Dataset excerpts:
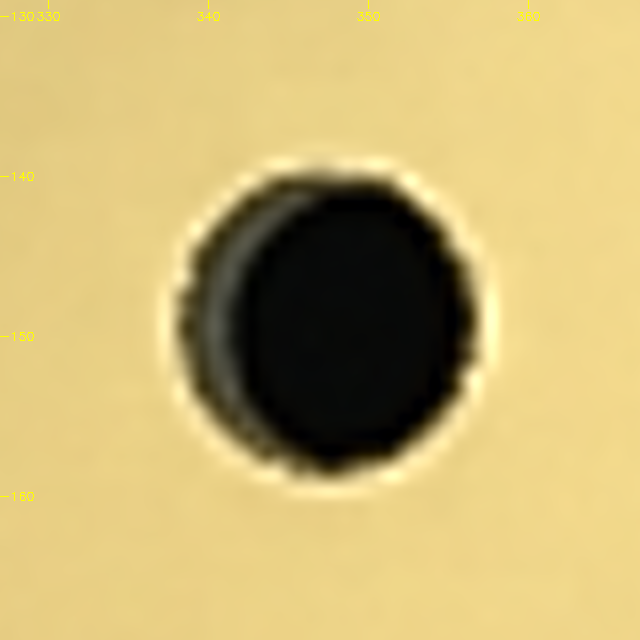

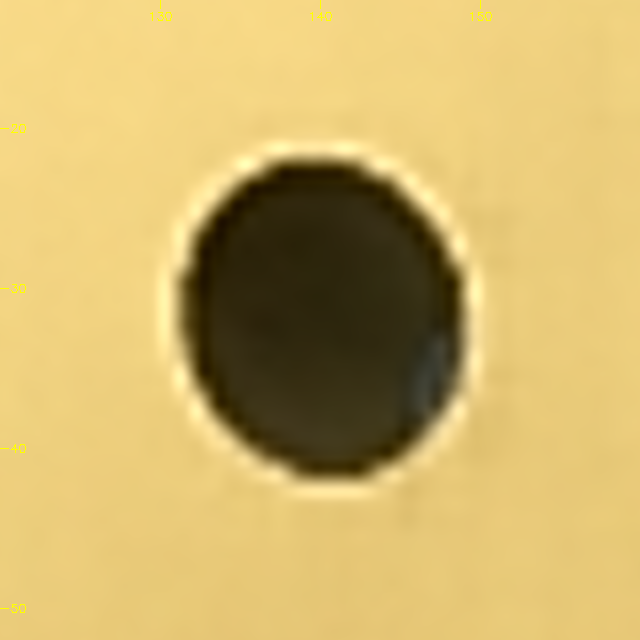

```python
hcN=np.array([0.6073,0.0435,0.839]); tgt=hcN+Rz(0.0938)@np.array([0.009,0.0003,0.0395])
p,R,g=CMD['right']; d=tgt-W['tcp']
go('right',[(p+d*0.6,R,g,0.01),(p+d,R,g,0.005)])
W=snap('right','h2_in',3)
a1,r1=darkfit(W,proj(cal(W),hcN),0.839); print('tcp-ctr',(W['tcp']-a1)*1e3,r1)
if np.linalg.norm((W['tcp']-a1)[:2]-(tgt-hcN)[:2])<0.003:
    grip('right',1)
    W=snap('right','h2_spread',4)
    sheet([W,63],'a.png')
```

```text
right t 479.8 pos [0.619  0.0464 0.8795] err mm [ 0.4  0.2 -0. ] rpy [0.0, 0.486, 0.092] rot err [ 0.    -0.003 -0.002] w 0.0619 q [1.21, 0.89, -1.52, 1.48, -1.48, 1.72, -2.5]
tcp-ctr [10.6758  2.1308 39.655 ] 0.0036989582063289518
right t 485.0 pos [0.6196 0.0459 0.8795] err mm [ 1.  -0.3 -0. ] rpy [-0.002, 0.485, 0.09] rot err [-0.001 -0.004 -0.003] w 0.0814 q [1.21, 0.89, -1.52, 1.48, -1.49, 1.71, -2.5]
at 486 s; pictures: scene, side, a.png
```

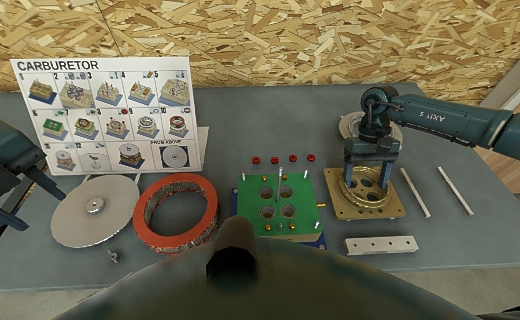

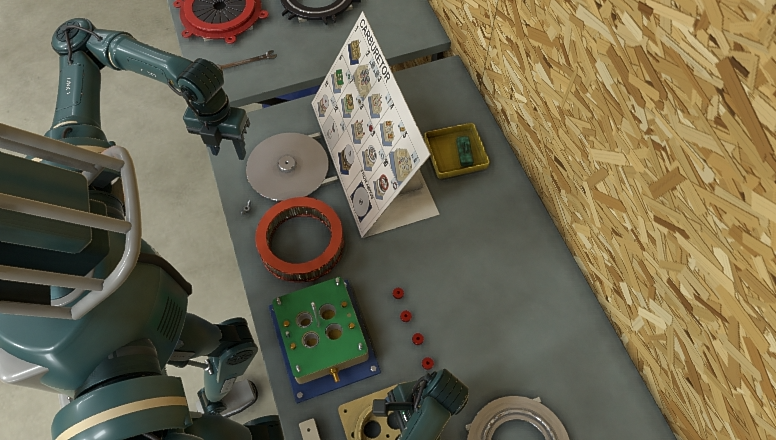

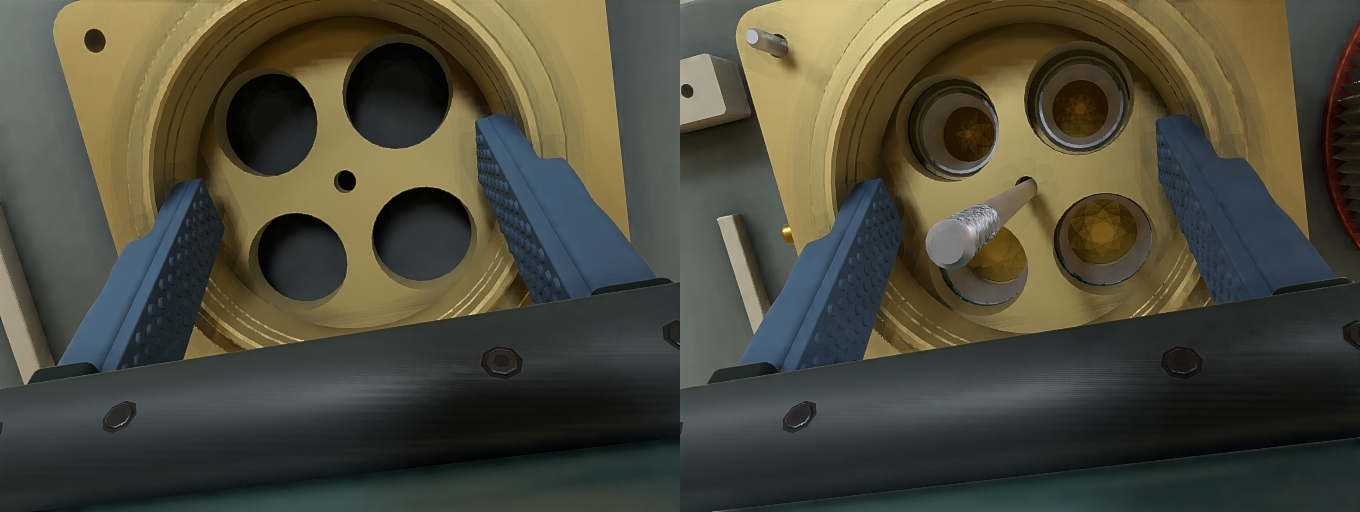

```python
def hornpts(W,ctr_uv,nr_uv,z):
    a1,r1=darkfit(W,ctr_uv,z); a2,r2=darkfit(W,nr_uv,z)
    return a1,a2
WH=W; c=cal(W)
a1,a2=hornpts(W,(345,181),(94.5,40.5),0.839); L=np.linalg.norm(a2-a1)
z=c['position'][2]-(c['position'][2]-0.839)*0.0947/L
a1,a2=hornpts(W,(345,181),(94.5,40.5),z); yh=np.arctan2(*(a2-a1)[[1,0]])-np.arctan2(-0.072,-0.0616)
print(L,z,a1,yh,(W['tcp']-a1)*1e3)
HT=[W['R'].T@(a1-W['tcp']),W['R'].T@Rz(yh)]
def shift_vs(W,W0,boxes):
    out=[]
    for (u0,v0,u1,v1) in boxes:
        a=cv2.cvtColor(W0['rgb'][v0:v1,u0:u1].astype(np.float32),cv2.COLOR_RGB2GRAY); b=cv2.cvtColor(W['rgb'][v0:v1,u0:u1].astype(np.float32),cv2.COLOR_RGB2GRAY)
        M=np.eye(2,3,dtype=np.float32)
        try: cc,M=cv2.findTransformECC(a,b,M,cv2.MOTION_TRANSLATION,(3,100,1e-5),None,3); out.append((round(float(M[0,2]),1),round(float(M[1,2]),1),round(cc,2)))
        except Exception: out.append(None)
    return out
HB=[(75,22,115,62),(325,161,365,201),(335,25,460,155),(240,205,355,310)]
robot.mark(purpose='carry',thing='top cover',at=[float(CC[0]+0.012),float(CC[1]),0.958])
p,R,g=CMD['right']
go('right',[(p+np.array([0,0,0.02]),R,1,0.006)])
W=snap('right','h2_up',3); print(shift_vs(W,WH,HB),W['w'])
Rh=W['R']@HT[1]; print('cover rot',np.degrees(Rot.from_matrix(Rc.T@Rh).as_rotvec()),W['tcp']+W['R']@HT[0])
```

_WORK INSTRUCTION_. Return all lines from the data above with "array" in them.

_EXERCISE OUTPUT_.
hcN=np.array([0.6073,0.0435,0.839]); tgt=hcN+Rz(0.0938)@np.array([0.009,0.0003,0.0395])
go('right',[(p+np.array([0,0,0.02]),R,1,0.006)])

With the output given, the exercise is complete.